Bei der Stahl Style 8 JH Presentation handelt es sich um das Remake einer Gitarre, die in musikgeschichtlicher Hinsicht eine interessante Rolle spielte. Der Zusatz JH steht für Jimi Hendrix, für jenen epochalen E-Gitarristen also, der natürlich auch die ein oder andere Akustische besaß.

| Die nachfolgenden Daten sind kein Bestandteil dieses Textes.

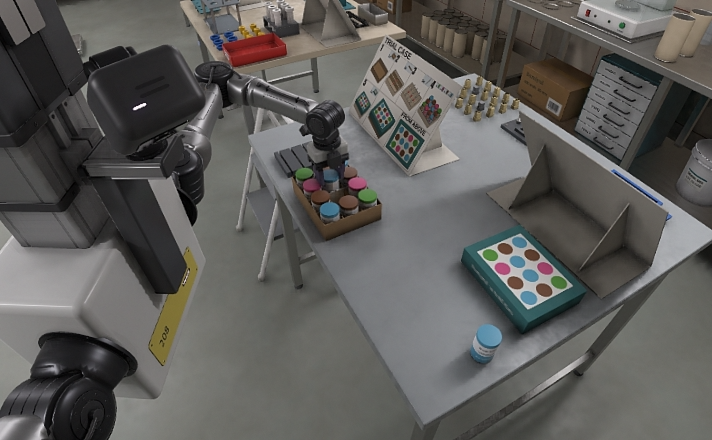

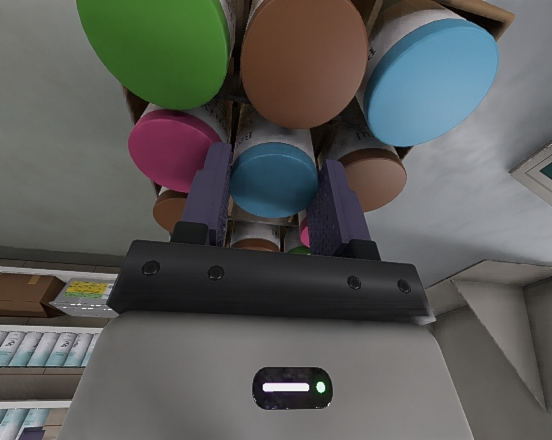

Das Testmodell wurde, wie die anderen Modellreihen der heutigen Larson-Brothers-Gitarren auch, in Tschechien beim Hersteller Furch in einer eigens dafür eingerichteten separaten Produktionslinie gebaut. Laut Auskunft des Vertriebes unterscheidet sich diese vollständig von der Fertigungstechnik der Furch-Instrumente – somit sind die unterschiedlichen Produkte auch im klingenden Ergebnis nicht verwechselbar.

Konstruktion

Das vorgelegte Modell sucht die formale Annäherung an jenes historische Gitarrenmodell, das hier Pate stand (siehe Kasten). Der elegant geformte und gut taillierte kleine Korpus erhielt Rand- und Schalllocheinlagen in Anlehnung an das Vorbild. Der in Höhe des 12. Bundes in den Korpus eingesetzte Hals zeigt im Griffbrett und auf der Front der Fensterkopfplatte üppige Einlagen aus Abalone, allerdings entsprechen diese nicht der eher schlichten Verzierung des Originals. Das alles ist aber gut gemacht und versprüht Vintage-Charme. Bei der Materialwahl ist verständlich, dass anstelle des damals noch uneingeschränkt zur Verfügung stehenden, heute aus Artenschutzgründen kaum mehr verfügbaren (und unglaublich teuren) Rio-Palisanders, alternatives Tonholz hoher Qualität eingesetzt wurde. Der gut gewölbte, aus zwei Teilen spiegelgleich über einen Zierstreifen gefügte Boden und die Zargen bestehen aus schön gezeichnetem Madagascar-Rosewood bester Güteklasse. Die zweiteilige Decke aus künstlich gealterter und von Hand nivellierter Alpenfichte weist eine schöne parallele Maserung auf und ist von einem speziellen X-Bracing mit laminierten Leisten unterbaut. Allerdings zeigt diese Decke nicht die ausgeprägte Rundung, welche man den historischen Larson-Instrumenten zuspricht. Die Randeinlagen sowie die Schalllochrosette bestehen aus Abalone, gerahmt von Herringbone-Zierstreifen.Der Hals aus Mahagoni ist mit einer Schraubverbindung in den Korpus eingebracht und verfügt über ein eingebundenes Griffbrett aus Ebenholz, in dem 17 sauber verarbeitete schlanke Bünde Platz fanden. Der Kopfplatten-Layer aus Ebenholz hat eine Einlage aus hübschen floralen Motiven. Die offenen Mechaniken von Gotoh im Vintage-Stil sind funktional hochwertig; das Original hatte allerdings solche mit weißen Knöpfen. In die Brücke aus Ebenholz wurden vorbildgerecht Sterne eingelegt, die Pins sind aus Ebenholz gefertigt. Sattel und Steg bestehen aus dem harten Kunststoff Tusq. Die Mensur der kleinen Gitarre umfasst 63 cm. Der Korpus ist hochglänzend lackiert, der Hals matt. Alle Arbeiten wurden sauber und detailgenau ausgeführt.